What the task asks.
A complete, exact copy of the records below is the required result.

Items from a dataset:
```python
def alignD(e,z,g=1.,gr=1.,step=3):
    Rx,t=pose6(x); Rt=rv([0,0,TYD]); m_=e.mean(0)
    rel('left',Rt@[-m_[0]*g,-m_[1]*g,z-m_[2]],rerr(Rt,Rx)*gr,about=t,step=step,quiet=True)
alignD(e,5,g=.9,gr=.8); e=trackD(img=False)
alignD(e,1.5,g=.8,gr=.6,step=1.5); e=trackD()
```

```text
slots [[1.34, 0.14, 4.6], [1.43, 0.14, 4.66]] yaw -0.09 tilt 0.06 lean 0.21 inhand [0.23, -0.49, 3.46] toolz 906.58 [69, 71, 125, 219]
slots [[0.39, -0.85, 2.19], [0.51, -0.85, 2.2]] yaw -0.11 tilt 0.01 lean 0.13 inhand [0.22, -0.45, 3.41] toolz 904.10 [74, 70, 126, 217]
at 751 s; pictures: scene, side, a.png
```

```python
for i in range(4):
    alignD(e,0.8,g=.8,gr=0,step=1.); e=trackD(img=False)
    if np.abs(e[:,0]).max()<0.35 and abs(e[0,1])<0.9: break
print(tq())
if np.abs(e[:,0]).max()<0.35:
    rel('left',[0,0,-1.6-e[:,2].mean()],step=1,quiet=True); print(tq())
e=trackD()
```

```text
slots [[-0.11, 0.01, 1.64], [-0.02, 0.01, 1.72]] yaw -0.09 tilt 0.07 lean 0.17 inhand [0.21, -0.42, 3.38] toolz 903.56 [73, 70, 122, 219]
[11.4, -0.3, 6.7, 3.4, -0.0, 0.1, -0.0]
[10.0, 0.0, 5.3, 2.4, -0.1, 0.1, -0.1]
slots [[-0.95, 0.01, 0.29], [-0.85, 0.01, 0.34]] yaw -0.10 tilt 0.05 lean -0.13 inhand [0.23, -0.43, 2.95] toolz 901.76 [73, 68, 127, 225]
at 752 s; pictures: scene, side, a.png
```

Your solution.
```python
def alignD(e,z,g=1.,gr=1.,step=3):
    Rx,t=pose6(x); Rt=rv([0,0,TYD]); m_=e.mean(0)
    rel('left',Rt@[-m_[0]*g,-m_[1]*g,z-m_[2]],rerr(Rt,Rx)*gr,about=t,step=step,quiet=True)
alignD(e,5,g=.9,gr=.8); e=trackD(img=False)
alignD(e,1.5,g=.8,gr=.6,step=1.5); e=trackD()
```

```text
slots [[1.34, 0.14, 4.6], [1.43, 0.14, 4.66]] yaw -0.09 tilt 0.06 lean 0.21 inhand [0.23, -0.49, 3.46] toolz 906.58 [69, 71, 125, 219]
slots [[0.39, -0.85, 2.19], [0.51, -0.85, 2.2]] yaw -0.11 tilt 0.01 lean 0.13 inhand [0.22, -0.45, 3.41] toolz 904.10 [74, 70, 126, 217]
at 751 s; pictures: scene, side, a.png
```

```python
for i in range(4):
    alignD(e,0.8,g=.8,gr=0,step=1.); e=trackD(img=False)
    if np.abs(e[:,0]).max()<0.35 and abs(e[0,1])<0.9: break
print(tq())
if np.abs(e[:,0]).max()<0.35:
    rel('left',[0,0,-1.6-e[:,2].mean()],step=1,quiet=True); print(tq())
e=trackD()
```

```text
slots [[-0.11, 0.01, 1.64], [-0.02, 0.01, 1.72]] yaw -0.09 tilt 0.07 lean 0.17 inhand [0.21, -0.42, 3.38] toolz 903.56 [73, 70, 122, 219]
[11.4, -0.3, 6.7, 3.4, -0.0, 0.1, -0.0]
[10.0, 0.0, 5.3, 2.4, -0.1, 0.1, -0.1]
slots [[-0.95, 0.01, 0.29], [-0.85, 0.01, 0.34]] yaw -0.10 tilt 0.05 lean -0.13 inhand [0.23, -0.43, 2.95] toolz 901.76 [73, 68, 127, 225]
at 752 s; pictures: scene, side, a.png
```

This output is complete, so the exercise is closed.